Тайна — двигатель моей жизни. В Муське тайны нет: на ладони — глупость и готовность целоваться.
— Нет, нет! — застучал в комнату папик. — Ты не подложишь мне такую свинью, ты не опозоришь меня перед моими друзьями. Я, можно сказать, экскурсии вожу — пропагандирую твои картины, прилежный гид. Я, можно сказать, уже сейчас создал тебе славу: тебя как художника знают все мои друзья! — Голос папика глух, смят, потерял свой привычный бархатный тембр. — Ты уже большой художник, слышишь?! — в отчаянии повторяет папик. Он молит меня! Впервые в жизни. И я знаю: никого никогда ни о чём он не молил.
А я под его голос срываю со стен картины и складываю одна на другую. Я очищаю себя, свою комнату от прошлого перед новой дорогой в моей жизни. А когда стены голы и во мне — всё решено и спокойно, распахиваю дверь перед папиком.
— Пойми, больше я не потерплю насилия, я хочу стать математиком.
— Гена! — Мама прижимает руки к груди. — Гена, пусть как хочет он. Ему жить. Не нам.
— В детский сад насильно сунул, — сказал я зло. — Я просился к дедушке. В эту школу насильно сунул…
Но тут я осёкся. Если бы в эту школу не сунул, не было бы Тоши, Антонины Сергеевны. И математики бы не было — Зверюги, в прошлой школе математичка любила решать примеры и красиво записывать. Стою перед папиком дурак дураком и обалдело смотрю на него. Так это очень даже хорошо, оказывается, что он сунул меня в эту школу?!
Мимо мамы, моргающей, как от тика, мимо папика, готовящегося начать новое наступление, я шагнул к двери.
— Куда? На ночь глядя?! — охнула мама. Но я уже снова позабыл о ней. Я мчался за своим парусом — тайной, которая ещё большим покровом укрыла от меня Тошу после случившегося сегодня и которую я обязательно должен узнать.
6
Вышел на свой Мичуринский проспект и остановился. При родителях я был смелый, а сейчас ослаб.
Куда собрался? Меня выгнали. Самым решительным образом. «Ты мне как сын», — ошпарил меня тихий голос Тоши.
Сын?! Я докажу…
Что «докажу»?
Я — взрослый. Я сам решаю свою жизнь. Я буду математиком! И, точно паспорт на взрослость немедленно хочу получить, еду к Зверюге, в Чертаново.
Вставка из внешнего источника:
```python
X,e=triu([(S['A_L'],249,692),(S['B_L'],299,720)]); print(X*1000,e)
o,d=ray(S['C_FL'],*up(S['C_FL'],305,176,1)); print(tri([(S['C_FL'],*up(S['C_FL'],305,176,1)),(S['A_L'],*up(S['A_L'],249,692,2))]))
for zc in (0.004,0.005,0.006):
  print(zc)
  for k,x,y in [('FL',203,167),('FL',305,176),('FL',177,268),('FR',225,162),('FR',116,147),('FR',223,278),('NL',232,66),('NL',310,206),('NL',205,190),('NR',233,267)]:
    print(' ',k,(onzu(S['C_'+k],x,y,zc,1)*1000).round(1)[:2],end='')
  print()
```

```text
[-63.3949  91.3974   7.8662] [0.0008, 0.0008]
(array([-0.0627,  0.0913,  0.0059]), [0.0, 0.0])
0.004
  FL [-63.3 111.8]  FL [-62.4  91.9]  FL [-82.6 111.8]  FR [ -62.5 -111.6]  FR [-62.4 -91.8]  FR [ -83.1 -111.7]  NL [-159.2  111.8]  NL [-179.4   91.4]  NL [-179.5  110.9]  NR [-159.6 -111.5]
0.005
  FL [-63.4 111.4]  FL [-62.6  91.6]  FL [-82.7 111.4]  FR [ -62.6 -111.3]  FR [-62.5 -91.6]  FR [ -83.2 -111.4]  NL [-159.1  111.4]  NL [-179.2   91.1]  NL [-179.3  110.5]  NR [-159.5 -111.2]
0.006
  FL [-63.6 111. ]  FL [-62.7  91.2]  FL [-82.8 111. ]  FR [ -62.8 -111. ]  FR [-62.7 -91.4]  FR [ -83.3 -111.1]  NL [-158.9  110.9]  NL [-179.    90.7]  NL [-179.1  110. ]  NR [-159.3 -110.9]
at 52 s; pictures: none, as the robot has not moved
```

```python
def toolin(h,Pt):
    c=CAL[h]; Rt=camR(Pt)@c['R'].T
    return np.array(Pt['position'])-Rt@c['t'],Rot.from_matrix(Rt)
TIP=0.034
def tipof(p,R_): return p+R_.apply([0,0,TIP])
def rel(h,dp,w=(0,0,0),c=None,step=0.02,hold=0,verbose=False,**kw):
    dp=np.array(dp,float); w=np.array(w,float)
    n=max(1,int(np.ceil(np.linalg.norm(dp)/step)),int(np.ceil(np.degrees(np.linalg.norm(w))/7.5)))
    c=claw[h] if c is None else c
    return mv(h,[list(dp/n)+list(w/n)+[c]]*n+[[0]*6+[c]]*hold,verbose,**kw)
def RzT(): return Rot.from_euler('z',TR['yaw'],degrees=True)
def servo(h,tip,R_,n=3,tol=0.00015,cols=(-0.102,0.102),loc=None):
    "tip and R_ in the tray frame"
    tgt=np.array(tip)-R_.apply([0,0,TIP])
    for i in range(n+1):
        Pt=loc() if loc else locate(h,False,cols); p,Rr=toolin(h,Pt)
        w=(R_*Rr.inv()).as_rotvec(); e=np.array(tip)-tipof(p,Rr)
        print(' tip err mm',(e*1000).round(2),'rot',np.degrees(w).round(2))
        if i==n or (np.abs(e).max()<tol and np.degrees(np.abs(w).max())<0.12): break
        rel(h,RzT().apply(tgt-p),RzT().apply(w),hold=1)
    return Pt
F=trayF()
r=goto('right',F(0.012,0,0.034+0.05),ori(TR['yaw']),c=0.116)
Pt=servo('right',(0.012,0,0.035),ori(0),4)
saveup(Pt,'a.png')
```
Зачем мне именно сейчас, к ночи, понадобилась Зверюга? Но я тороплюсь к ней, точно боюсь опоздать.
Был у неё всего один раз — в день её рождения. Она болела, и мы с Сан Санычем, Рыбкой и Волечкой повезли ей от класса цветы и подарки.
Дома одинаковы — голубые, с розовыми балконами. Убей меня, если помню, какой её. Но, видно, не я рвался к Зверюге, а сама судьба гнала меня к ней: машинально, положившись на механическую память, вышел к нужному дому. Этаж помнил: седьмой!
Зверюга жила одна.
Сколько на свете одиноких женщин! Не старая ещё, вовсе не страшная, а очень даже, когда улыбается, симпатичная: тогда её совиные глаза пляшут в морщинах добротой. Почему же она одна?! Неужели нет на свете мужчины, который мог бы полюбить и её ум, и её вот эту щедрую улыбку?!
В классе она улыбается редко. Думаю, потому, что математику любит больше, чем себя, и нас, художников, считает не способными дотянуться до её математики. Вот и не стремится нравиться нам.
— Гриша?! — восклицает Зверюга, увидев меня. Она в длинном махровом халате, на лбу поблёскивают капли воды. — Заходи! — Она широко распахивает передо мной дверь. — Иди в кухню, я переоденусь. Сейчас будем пить чай.
И мы пьём чай. Теперь на ней свободная блуза, немного скрывающая её полноту, и свободно падающая складками юбка. Зверюга выкладывает на тарелку хлеб, печенье, зефир — всё в одну кучу.